That's just ****ed up. Blockading someone from work over a piece of bloody paper!

JUST MAKE UP A REFERENCE!! it's not some government court approved and stamped, notarised document! It's literally a handwritten letter or an email, ****ing stupid rofl
Calling would have been the better solution. Email works in some situations but not others.
If you feel you lack confidence then get one of your parents to do it.
Original post by SarcAndSpark
Could the emails be going to her junk folder?

I would call her- rather than text or email- and talk through the situation.
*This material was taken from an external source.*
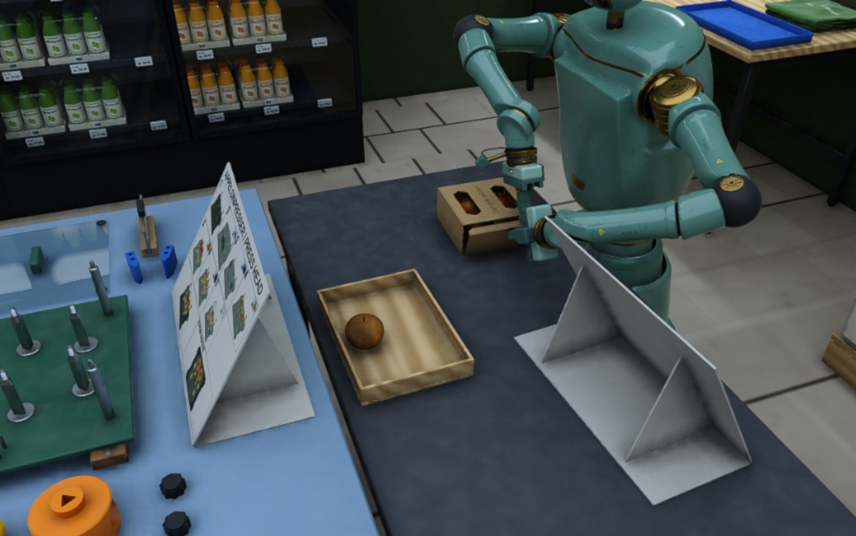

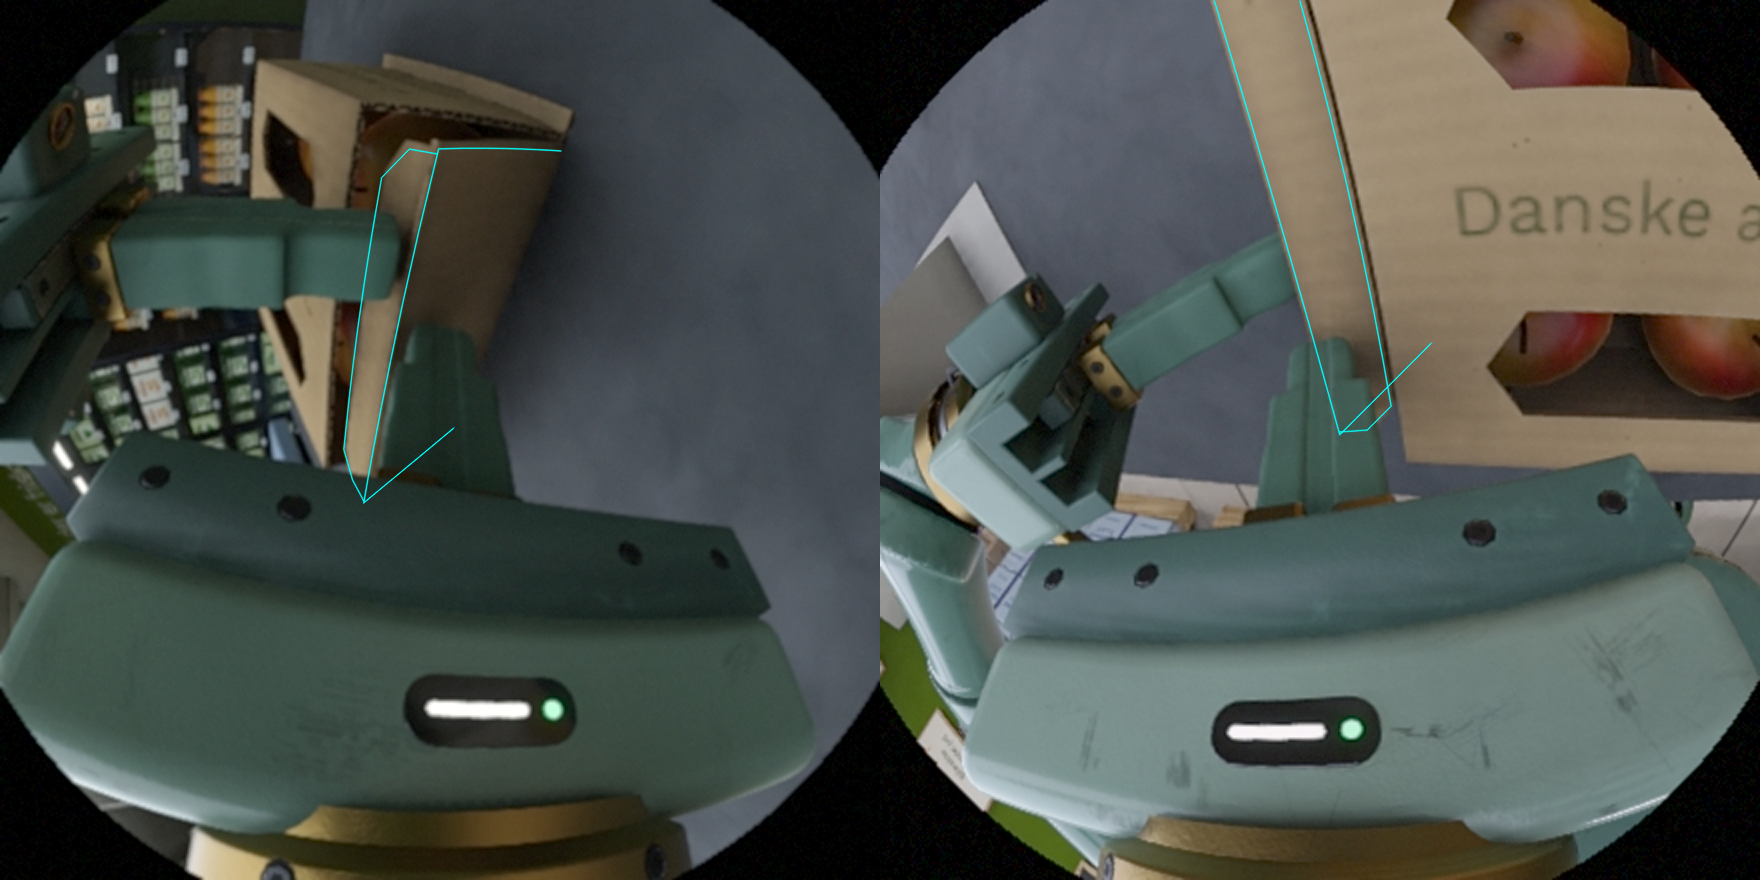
If she can't find the email, maybe talk her through looking in her junk folder, or maybe ask her to email someone at the shop so that they can send the email in reply to her.
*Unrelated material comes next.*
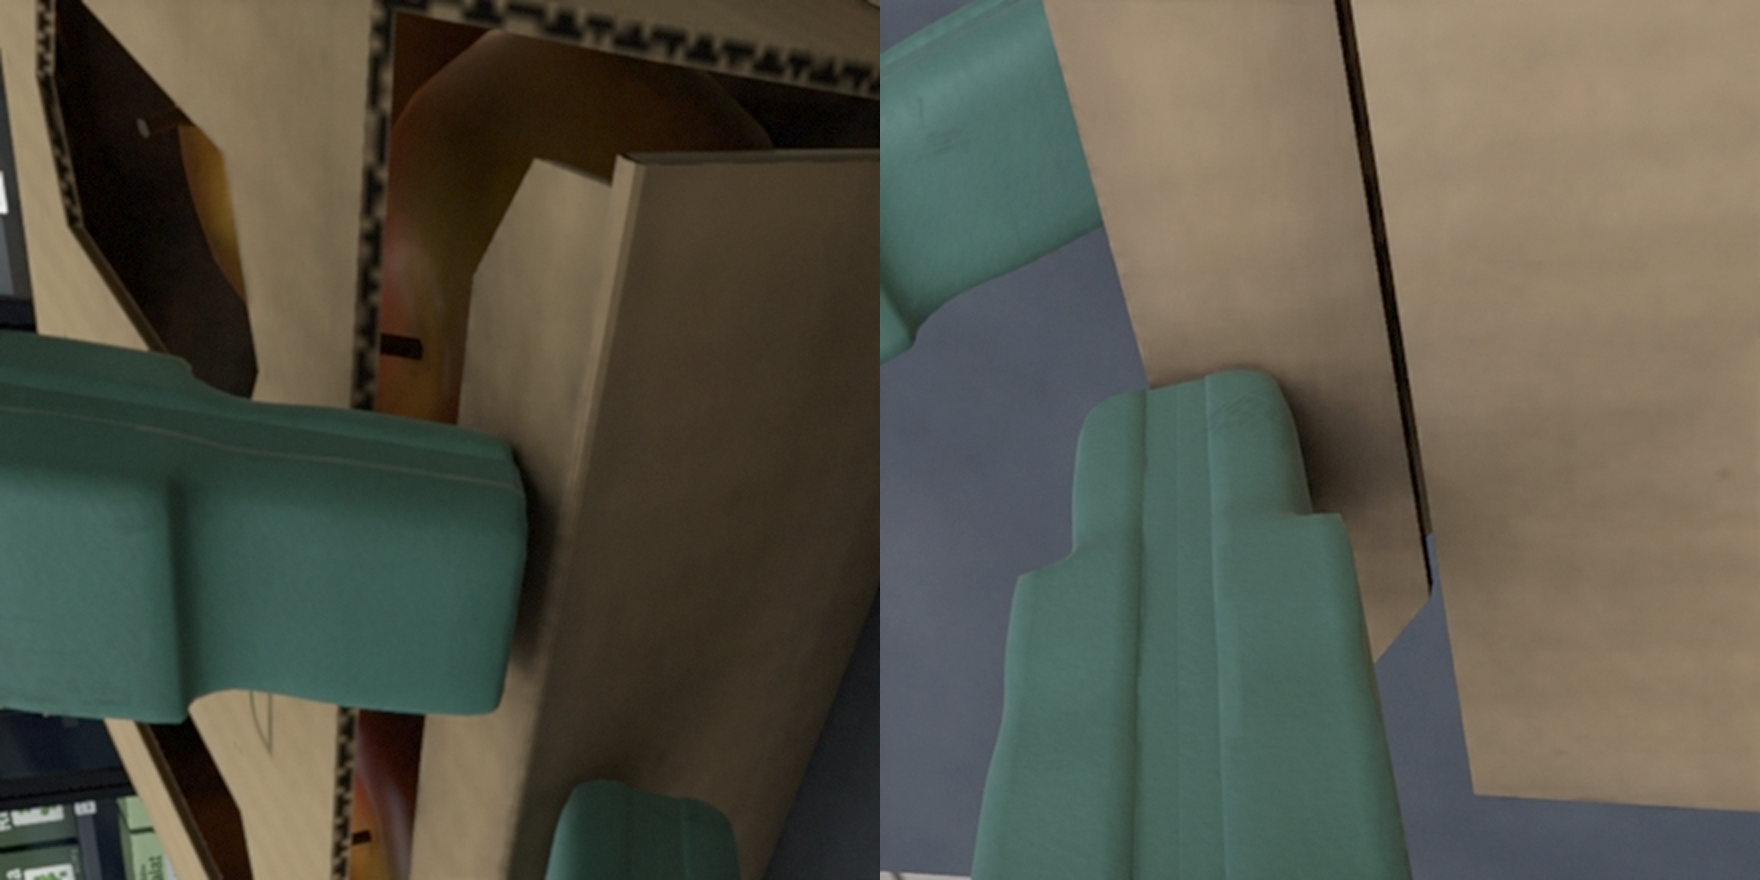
If she just hasn't got around to it yet, asking her nicely over the phone may be enough to get her to commit.

Or maybe they're asking her to do something a lot more onerous and involved than she expected and she's now no longer up for it? In which case, at least you'll know and you can move forwards and see if the shop can hold a position for you until September when someone from college can reply.
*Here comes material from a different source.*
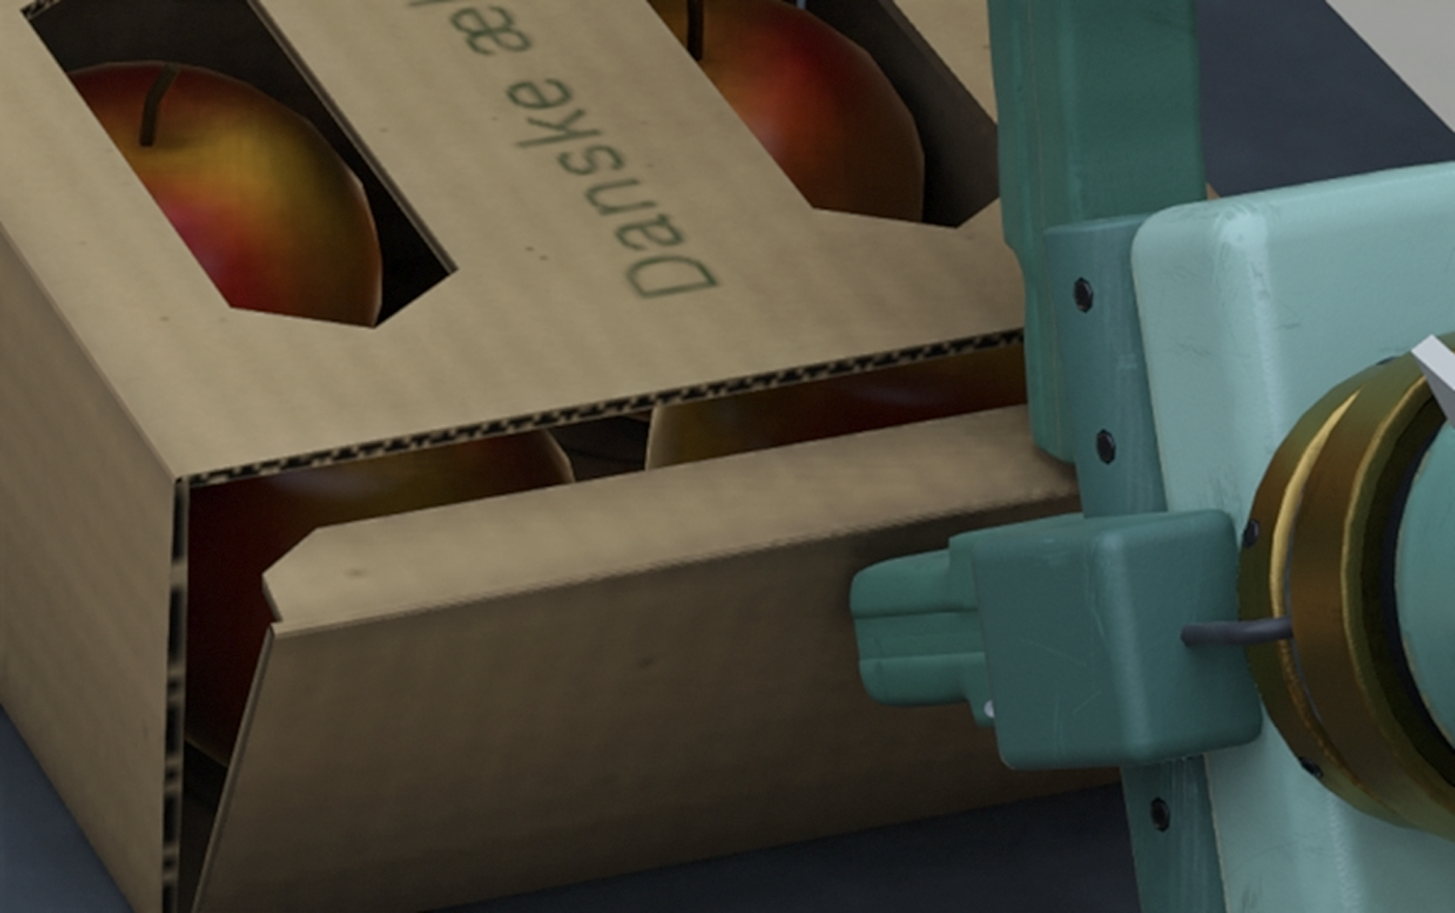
The thing is, your college teacher is likely to have some experience giving references, and also is probably not very busy at the moment. This woman may have never given a reference before and be nervous about doing it or just have other priorities.

You can't make her do it, but I'd suggest calling her as a last attempt to get her to do it.

If I feel too scared to text her, how can you expect me to call her? I give up
Original post by Anonymous
If I feel too scared to text her, how can you expect me to call her? I give up


If you're not willing to contact her, how do you expect to sort the situation out?

If you feel genuinely scared about sending her a polite text, I'd suggest that sorting out your anxiety should be your priority, before worrying about looking for a job.
Original post by SarcAndSpark
If you're not willing to contact her, how do you expect to sort the situation out?

If you feel genuinely scared about sending her a polite text, I'd suggest that sorting out your anxiety should be your priority, before worrying about looking for a job.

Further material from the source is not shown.